Prima di chiudere, un ultimo dato positivo per il quale devo ringraziare Alex Irene che lo ha evidenziato in un suo post di commento ad un articolo: in questo momento tra le prime dieci tenniste del mondo ce ne sono due con il rovescio a una mano (Roberta Vinci e Carla Suarez Navarro). Se non sbaglio, non accadeva da quasi dieci anni (settembre 2007, con Henin numero 1 e Mauresmo 10).
Fino a un anno fa su un’eventualità del genere nessuno avrebbe scommesso un soldo bucato; eppure è successo. Si potrebbe ribattere che Vinci ha ormai 33 anni, ed è vicina al ritiro: ma intanto, a sorpresa, è emersa una giovane come Margarita Gasparyan, che sta scalando il ranking con un ottimo rovescio ad una mano.

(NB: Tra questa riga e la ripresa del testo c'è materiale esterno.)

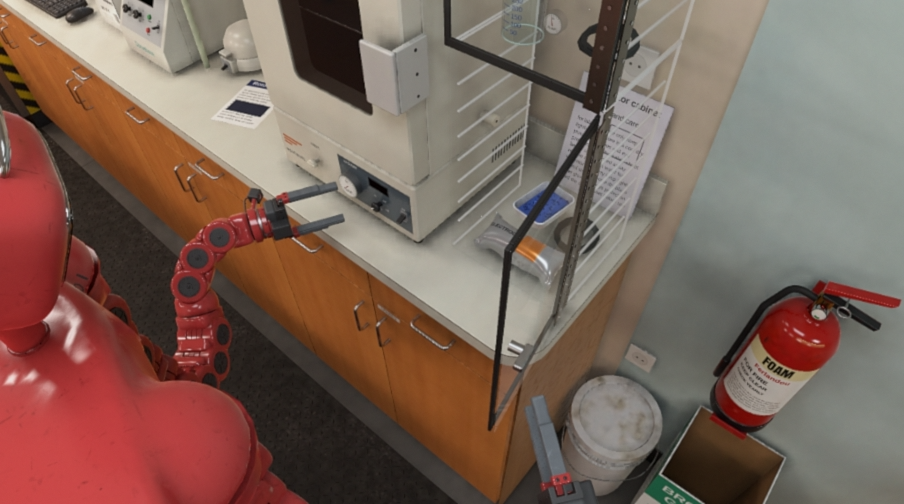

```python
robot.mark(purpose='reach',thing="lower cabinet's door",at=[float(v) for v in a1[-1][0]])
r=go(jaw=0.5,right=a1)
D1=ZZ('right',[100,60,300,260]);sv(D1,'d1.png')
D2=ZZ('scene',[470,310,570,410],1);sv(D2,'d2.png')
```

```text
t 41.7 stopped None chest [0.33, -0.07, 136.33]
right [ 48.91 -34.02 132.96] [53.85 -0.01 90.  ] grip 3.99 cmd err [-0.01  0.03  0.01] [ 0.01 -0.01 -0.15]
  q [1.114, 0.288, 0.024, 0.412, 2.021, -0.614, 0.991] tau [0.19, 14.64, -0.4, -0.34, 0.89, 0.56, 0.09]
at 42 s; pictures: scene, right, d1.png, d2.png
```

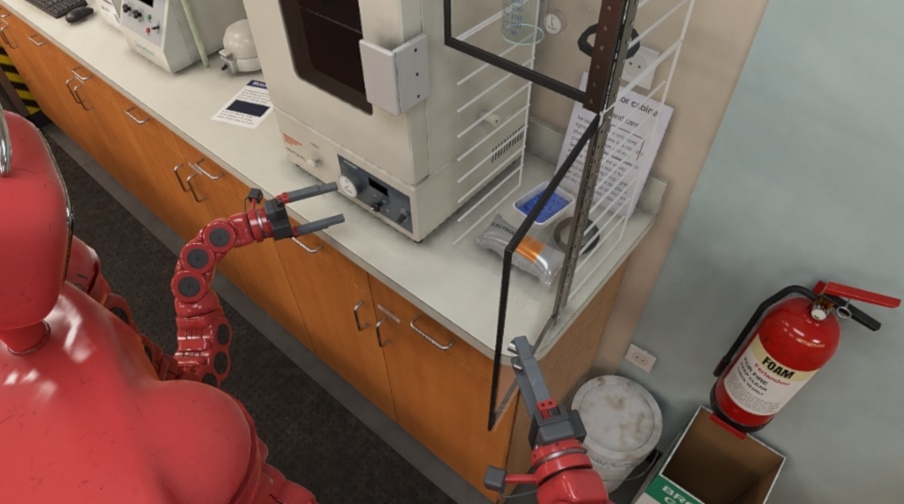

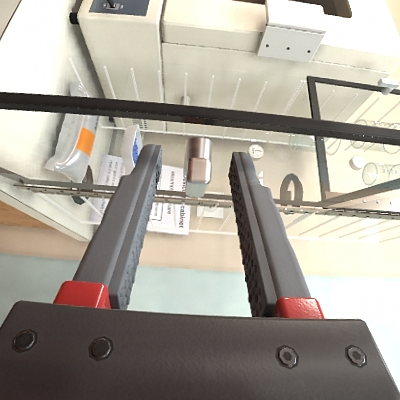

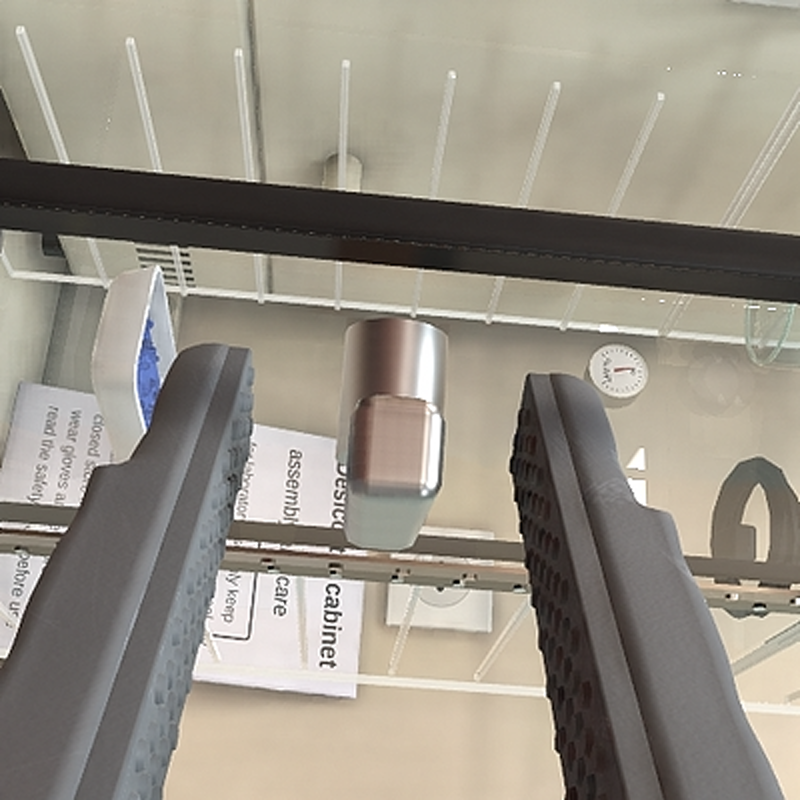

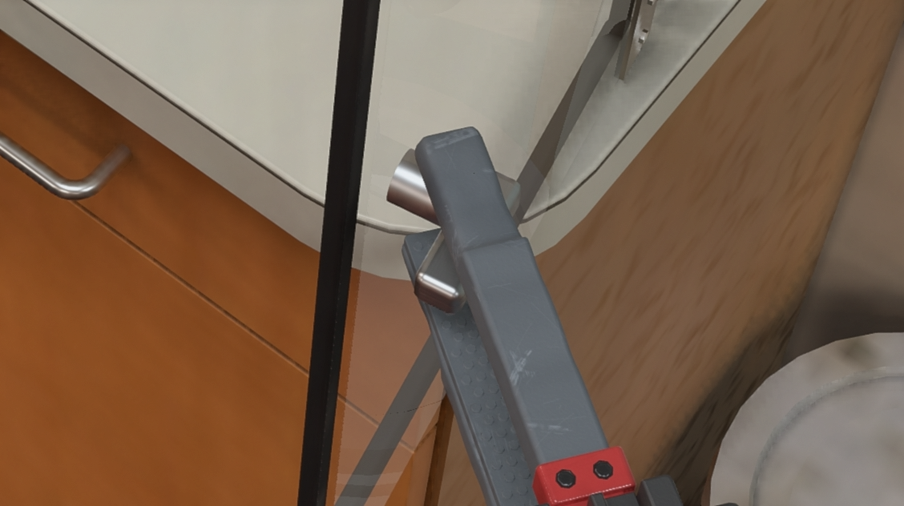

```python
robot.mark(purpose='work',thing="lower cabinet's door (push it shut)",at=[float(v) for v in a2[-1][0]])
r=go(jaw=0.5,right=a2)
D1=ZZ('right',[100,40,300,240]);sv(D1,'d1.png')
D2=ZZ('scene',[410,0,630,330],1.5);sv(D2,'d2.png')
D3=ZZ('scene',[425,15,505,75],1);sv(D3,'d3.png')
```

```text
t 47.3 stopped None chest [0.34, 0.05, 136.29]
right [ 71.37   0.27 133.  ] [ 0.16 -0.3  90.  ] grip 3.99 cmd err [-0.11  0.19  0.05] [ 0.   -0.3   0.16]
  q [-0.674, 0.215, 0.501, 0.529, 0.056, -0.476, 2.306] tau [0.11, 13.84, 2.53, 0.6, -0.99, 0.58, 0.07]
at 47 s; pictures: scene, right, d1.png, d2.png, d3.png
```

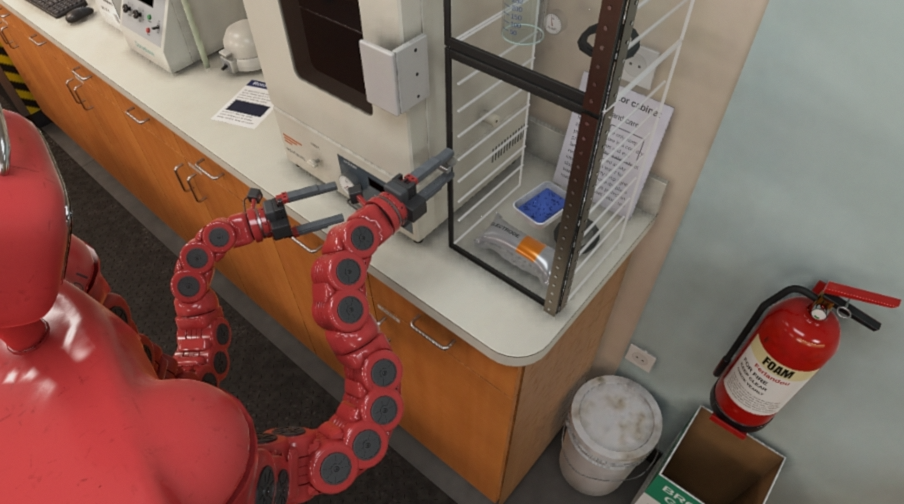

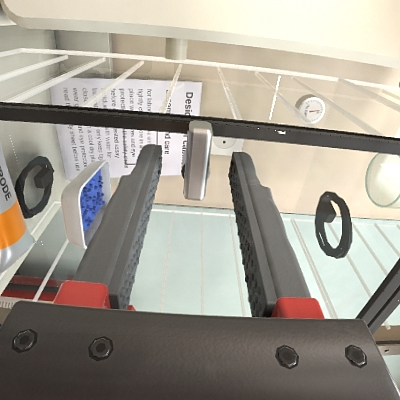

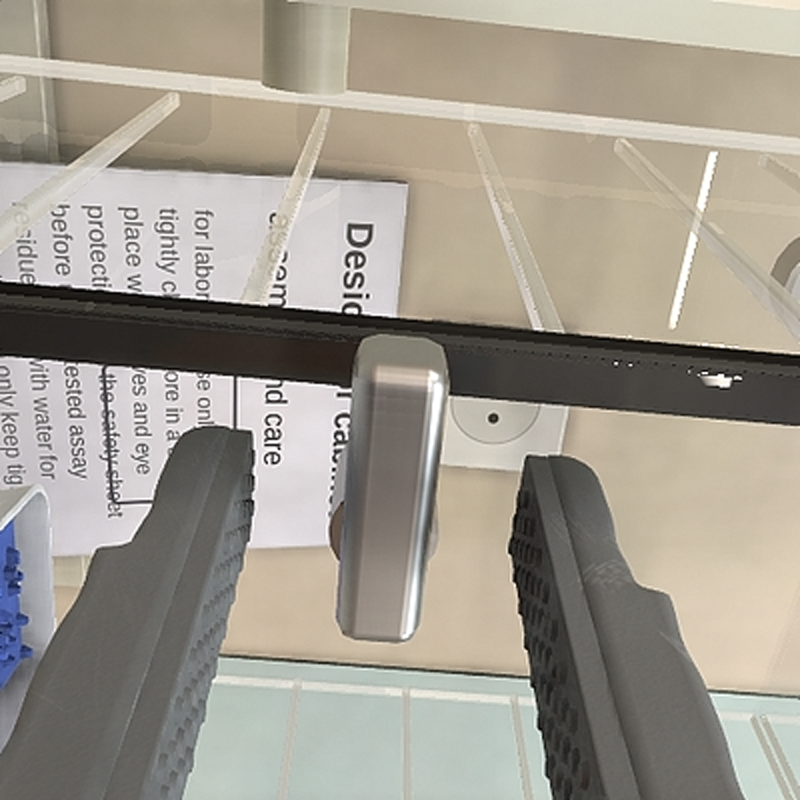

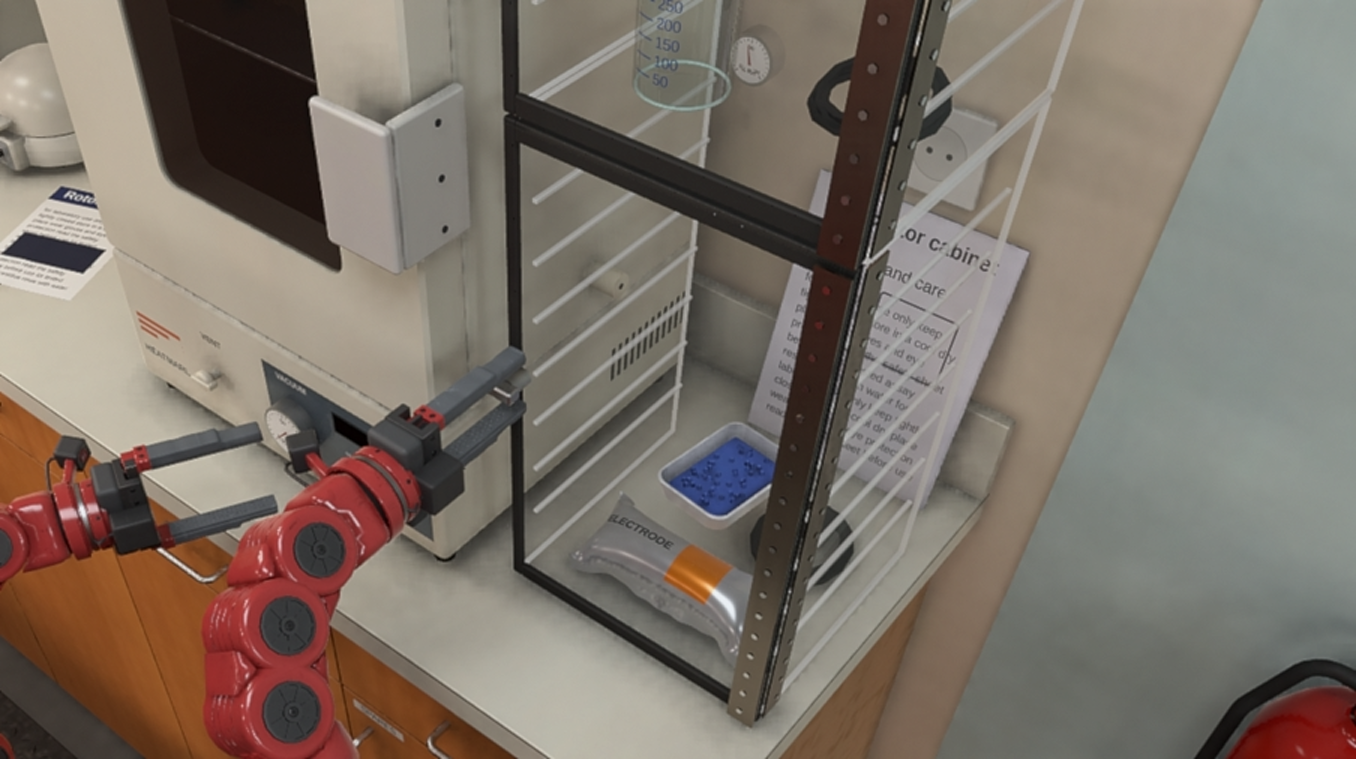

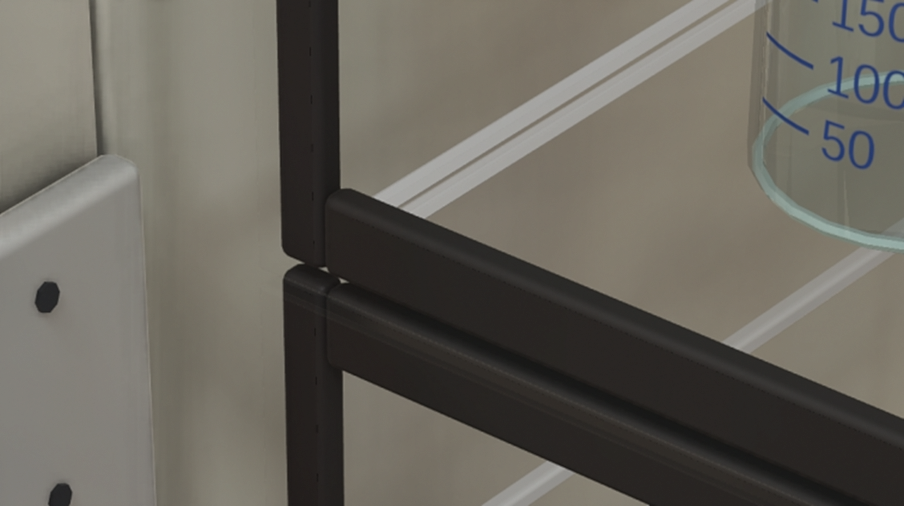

Personalmente non considero il rovescio ad una mano migliore o più bello rispetto a quello a due mani; ma penso sia importante per la qualità dello spettacolo la varietà di stili, la presenza di un ventaglio di giocatrici con caratteristiche differenti; in questo senso diventa positivo il fatto che ci siano contemporaneamente monomani e bimani ai vertici del ranking.
Troppo ottimismo? Almeno per questa settimana la vedo così. E per questo voglio ringraziare ancora Roberta Vinci e Agnieszka Radwanska.